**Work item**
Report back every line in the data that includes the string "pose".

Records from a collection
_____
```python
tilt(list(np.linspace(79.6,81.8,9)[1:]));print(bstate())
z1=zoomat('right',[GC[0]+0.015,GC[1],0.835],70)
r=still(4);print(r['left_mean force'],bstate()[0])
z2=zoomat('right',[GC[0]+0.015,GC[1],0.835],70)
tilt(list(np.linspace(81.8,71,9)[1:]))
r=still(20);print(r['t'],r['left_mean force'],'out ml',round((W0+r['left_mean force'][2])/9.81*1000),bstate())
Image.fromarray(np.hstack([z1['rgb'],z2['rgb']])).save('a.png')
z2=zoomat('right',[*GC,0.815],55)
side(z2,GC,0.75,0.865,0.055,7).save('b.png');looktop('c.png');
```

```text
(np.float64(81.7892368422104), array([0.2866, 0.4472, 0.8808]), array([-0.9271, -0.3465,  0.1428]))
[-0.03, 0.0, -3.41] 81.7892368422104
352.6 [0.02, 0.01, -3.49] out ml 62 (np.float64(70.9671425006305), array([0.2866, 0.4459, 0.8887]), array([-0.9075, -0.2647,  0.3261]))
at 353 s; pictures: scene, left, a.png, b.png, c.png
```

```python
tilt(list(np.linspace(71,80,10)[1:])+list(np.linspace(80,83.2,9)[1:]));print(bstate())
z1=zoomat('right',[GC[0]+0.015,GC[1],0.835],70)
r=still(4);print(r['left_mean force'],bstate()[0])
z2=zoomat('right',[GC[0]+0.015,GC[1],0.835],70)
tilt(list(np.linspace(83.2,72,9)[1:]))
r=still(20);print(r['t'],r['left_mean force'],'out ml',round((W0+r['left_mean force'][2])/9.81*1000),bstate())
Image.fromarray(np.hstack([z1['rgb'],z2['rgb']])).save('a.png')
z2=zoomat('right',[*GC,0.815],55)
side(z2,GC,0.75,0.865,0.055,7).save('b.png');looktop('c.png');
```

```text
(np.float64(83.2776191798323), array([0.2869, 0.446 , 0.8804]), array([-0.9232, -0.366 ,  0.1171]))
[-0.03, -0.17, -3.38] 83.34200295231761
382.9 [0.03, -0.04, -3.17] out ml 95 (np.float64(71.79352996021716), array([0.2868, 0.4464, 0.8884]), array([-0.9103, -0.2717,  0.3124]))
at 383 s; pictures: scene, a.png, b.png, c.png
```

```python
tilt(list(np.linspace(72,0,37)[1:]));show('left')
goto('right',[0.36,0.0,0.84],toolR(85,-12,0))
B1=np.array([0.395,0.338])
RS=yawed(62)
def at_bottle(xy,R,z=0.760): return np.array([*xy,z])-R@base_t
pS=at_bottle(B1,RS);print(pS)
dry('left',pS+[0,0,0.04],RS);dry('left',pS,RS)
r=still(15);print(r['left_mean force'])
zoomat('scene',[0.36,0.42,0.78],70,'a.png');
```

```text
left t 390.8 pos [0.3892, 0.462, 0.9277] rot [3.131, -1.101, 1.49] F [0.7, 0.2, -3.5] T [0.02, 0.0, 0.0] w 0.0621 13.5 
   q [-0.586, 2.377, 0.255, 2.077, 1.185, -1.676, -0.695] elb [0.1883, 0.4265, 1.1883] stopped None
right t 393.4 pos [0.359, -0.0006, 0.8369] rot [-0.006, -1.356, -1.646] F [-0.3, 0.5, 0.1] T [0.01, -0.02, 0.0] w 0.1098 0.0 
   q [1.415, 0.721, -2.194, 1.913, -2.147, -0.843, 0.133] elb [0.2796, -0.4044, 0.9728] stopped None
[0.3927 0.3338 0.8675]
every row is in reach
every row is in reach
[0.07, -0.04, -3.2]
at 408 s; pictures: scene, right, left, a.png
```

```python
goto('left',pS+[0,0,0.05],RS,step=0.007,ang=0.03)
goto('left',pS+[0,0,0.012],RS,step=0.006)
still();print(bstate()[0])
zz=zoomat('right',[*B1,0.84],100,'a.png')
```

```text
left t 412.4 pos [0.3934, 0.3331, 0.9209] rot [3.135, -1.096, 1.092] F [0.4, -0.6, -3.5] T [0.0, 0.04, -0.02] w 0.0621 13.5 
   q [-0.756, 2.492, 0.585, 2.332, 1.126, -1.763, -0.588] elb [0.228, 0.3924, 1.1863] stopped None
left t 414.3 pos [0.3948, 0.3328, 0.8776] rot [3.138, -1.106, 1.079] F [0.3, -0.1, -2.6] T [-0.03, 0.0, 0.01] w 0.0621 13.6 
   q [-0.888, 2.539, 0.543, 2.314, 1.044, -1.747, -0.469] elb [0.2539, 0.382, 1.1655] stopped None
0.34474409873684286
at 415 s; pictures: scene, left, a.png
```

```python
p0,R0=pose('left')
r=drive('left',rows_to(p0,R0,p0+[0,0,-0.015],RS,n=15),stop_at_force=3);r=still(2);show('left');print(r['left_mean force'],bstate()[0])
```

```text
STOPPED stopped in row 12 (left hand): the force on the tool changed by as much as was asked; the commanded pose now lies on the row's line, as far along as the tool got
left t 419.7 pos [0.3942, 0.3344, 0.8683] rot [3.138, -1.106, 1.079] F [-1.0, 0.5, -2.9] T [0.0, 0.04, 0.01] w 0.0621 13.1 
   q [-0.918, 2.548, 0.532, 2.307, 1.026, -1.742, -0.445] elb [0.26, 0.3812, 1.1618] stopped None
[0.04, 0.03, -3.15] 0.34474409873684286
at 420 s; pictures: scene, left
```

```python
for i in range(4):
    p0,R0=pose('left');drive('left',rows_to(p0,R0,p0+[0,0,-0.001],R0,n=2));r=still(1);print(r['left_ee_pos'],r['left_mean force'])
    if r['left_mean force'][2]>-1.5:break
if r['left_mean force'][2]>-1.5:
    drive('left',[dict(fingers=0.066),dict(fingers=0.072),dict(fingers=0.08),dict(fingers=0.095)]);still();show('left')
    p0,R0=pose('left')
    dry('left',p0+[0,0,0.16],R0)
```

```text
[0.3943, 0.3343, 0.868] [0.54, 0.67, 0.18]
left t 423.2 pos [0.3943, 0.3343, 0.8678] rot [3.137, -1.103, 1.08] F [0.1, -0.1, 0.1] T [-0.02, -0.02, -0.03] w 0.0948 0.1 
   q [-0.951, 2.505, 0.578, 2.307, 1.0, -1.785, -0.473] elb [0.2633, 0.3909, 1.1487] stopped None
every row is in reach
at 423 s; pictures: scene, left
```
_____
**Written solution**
p0,R0=pose('left')
STOPPED stopped in row 12 (left hand): the force on the tool changed by as much as was asked; the commanded pose now lies on the row's line, as far along as the tool got
    p0,R0=pose('left');drive('left',rows_to(p0,R0,p0+[0,0,-0.001],R0,n=2));r=still(1);print(r['left_ee_pos'],r['left_mean force'])
    p0,R0=pose('left')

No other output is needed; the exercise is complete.